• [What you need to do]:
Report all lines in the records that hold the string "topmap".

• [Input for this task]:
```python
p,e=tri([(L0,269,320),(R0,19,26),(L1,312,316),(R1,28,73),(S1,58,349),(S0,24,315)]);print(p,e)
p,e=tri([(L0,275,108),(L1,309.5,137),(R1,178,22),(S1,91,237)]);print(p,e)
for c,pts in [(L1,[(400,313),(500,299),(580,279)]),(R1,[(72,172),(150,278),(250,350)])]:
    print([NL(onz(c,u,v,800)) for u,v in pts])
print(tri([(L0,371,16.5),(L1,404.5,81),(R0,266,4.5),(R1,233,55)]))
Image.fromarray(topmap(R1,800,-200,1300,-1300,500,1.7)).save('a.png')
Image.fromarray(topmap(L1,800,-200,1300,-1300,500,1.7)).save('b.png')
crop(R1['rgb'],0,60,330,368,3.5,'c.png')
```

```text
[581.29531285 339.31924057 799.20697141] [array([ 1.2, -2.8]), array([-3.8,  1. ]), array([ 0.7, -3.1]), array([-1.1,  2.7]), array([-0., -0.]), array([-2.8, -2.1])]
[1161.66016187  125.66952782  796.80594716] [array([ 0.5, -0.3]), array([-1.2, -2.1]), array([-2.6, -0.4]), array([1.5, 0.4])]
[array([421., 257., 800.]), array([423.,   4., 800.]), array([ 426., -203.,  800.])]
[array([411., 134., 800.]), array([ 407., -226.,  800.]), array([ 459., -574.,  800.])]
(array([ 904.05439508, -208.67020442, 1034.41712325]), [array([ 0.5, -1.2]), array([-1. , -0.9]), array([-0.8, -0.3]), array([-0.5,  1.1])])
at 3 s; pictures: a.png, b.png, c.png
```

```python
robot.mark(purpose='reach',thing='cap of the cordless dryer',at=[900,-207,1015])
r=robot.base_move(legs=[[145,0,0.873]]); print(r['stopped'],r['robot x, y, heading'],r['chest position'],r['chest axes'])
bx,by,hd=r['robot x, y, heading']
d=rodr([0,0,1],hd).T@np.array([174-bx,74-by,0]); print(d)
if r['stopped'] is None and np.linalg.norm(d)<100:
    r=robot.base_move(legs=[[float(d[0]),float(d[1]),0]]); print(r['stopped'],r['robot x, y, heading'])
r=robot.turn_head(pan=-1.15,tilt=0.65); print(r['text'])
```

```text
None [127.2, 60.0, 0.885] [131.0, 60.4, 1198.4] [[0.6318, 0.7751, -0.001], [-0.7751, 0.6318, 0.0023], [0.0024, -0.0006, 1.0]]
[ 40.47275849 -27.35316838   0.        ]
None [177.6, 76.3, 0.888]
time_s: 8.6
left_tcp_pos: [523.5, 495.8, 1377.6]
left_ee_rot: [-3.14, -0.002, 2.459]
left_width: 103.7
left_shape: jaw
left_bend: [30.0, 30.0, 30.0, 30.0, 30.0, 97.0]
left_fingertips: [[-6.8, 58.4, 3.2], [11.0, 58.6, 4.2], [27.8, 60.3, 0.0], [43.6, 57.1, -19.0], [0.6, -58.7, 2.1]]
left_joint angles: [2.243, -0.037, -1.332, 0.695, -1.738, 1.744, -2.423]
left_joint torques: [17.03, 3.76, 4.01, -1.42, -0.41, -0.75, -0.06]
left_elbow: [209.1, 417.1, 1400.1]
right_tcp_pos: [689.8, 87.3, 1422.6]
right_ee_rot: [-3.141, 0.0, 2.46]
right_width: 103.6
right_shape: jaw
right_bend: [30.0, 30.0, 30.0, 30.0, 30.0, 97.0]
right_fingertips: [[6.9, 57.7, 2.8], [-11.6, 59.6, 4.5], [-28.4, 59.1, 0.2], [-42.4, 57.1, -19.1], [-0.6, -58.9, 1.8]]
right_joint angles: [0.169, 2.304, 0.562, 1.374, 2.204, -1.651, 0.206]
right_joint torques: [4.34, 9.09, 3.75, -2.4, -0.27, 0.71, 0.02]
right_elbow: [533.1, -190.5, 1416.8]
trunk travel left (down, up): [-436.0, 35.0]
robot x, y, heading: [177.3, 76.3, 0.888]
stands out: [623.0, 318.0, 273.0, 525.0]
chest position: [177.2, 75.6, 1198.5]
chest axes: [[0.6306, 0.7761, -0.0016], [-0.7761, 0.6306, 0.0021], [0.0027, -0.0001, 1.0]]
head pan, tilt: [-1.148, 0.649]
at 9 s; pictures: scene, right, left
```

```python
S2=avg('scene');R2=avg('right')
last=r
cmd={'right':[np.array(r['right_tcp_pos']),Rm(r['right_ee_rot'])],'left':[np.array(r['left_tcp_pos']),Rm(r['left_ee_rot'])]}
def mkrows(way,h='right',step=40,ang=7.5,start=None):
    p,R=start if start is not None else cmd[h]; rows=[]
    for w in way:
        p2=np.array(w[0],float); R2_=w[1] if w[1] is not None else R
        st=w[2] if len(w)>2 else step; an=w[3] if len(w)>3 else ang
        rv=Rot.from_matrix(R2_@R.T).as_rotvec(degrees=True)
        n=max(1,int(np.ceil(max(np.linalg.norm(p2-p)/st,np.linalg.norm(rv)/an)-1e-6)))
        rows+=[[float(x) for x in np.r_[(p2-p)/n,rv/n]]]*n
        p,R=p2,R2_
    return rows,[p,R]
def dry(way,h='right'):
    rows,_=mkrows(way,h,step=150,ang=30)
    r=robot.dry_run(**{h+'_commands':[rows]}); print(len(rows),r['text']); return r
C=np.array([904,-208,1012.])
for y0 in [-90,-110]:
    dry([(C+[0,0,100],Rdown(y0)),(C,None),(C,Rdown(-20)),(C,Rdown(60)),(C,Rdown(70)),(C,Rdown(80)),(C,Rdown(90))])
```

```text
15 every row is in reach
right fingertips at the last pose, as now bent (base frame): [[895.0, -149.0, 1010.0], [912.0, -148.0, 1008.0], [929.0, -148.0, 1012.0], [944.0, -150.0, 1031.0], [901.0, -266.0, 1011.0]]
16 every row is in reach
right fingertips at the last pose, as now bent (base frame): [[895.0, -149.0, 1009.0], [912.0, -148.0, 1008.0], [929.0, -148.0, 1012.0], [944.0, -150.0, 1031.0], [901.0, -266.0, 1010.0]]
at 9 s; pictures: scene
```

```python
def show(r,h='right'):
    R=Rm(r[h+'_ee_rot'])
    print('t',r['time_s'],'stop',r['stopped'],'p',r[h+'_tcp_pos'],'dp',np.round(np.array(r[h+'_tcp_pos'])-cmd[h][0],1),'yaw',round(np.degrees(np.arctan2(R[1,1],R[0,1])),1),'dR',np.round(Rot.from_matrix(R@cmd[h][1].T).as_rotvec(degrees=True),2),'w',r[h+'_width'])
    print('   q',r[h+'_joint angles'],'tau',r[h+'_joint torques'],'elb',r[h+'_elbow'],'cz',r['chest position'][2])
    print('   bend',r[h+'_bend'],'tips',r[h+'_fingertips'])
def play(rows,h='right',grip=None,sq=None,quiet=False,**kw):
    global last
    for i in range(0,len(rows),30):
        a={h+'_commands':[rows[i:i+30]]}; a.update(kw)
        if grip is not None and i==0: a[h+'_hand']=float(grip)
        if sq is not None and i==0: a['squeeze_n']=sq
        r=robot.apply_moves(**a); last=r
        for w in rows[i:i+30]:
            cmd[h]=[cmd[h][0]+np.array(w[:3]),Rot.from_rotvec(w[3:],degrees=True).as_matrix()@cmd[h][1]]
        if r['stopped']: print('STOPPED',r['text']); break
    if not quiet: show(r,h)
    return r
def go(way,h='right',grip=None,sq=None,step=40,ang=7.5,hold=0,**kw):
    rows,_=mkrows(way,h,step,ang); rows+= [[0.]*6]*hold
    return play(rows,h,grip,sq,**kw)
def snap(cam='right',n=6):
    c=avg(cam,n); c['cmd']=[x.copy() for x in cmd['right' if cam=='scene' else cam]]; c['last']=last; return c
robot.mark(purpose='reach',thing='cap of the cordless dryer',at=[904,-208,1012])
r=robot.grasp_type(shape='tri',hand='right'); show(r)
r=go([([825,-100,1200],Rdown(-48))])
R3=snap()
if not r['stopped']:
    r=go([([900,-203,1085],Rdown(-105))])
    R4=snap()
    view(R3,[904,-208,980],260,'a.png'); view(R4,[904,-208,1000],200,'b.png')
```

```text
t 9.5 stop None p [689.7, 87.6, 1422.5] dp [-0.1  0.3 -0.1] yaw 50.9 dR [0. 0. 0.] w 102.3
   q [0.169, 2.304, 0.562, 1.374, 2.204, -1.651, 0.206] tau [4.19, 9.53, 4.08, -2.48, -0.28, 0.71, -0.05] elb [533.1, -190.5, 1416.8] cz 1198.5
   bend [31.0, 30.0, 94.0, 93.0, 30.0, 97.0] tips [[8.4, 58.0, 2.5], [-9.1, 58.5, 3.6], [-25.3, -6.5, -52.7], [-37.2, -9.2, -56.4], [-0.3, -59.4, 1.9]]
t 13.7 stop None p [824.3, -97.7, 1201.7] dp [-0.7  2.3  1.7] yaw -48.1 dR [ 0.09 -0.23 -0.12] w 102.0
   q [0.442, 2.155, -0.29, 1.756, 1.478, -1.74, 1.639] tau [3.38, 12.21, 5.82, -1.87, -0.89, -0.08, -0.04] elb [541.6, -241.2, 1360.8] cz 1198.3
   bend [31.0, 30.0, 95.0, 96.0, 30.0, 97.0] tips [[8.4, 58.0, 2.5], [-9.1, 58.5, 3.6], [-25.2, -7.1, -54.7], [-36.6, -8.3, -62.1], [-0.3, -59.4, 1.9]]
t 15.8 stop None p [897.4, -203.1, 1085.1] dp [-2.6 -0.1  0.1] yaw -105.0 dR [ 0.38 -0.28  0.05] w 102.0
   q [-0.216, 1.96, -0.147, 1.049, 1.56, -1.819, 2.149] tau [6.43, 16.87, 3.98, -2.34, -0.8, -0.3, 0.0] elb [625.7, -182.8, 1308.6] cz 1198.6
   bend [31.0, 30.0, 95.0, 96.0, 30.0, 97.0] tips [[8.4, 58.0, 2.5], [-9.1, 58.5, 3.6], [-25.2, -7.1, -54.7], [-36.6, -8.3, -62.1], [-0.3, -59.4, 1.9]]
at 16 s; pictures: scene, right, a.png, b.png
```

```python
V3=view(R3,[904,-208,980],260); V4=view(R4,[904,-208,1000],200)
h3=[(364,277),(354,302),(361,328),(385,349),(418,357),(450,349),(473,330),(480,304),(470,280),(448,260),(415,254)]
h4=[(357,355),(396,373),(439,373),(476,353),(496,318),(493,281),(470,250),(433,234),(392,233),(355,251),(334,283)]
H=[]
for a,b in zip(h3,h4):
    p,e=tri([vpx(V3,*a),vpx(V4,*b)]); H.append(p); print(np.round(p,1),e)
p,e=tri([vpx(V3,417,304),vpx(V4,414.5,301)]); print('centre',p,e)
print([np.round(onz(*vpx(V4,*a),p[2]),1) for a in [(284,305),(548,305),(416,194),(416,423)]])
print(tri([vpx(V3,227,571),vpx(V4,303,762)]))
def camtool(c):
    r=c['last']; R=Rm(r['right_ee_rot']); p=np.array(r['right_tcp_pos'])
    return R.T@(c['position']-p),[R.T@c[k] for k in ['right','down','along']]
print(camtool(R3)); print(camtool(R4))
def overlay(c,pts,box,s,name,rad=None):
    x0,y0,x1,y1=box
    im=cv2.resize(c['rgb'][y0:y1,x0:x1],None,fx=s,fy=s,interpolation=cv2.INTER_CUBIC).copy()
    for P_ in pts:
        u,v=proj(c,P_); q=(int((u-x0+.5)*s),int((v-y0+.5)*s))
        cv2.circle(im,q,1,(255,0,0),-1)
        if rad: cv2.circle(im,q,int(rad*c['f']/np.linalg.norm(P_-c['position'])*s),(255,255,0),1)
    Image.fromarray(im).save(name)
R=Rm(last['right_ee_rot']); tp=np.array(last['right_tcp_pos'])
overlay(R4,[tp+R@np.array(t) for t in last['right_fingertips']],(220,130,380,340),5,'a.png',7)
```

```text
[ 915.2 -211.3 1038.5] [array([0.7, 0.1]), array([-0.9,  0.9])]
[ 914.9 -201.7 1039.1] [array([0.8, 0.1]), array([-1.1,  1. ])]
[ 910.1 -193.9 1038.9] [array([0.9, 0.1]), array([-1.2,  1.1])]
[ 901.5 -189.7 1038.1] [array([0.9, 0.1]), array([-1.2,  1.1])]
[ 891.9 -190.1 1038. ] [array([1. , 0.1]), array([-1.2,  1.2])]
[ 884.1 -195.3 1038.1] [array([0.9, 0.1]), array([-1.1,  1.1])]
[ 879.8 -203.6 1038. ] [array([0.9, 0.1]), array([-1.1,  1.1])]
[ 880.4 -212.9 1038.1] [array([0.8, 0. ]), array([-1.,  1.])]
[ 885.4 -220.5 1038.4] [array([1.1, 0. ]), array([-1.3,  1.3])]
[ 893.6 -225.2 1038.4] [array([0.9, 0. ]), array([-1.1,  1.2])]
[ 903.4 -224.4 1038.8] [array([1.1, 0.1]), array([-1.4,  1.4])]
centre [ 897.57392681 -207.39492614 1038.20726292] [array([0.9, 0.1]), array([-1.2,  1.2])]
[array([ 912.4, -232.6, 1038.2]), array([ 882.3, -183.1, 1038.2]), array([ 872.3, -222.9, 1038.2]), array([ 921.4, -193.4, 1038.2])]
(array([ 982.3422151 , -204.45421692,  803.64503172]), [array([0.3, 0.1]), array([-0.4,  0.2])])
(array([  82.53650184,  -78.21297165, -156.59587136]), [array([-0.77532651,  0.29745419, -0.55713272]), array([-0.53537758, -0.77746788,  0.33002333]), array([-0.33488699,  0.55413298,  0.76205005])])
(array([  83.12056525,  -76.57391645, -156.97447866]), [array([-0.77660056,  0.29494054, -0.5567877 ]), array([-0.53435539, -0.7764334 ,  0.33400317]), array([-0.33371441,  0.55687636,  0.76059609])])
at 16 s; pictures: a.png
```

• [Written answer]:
Image.fromarray(topmap(R1,800,-200,1300,-1300,500,1.7)).save('a.png')
Image.fromarray(topmap(L1,800,-200,1300,-1300,500,1.7)).save('b.png')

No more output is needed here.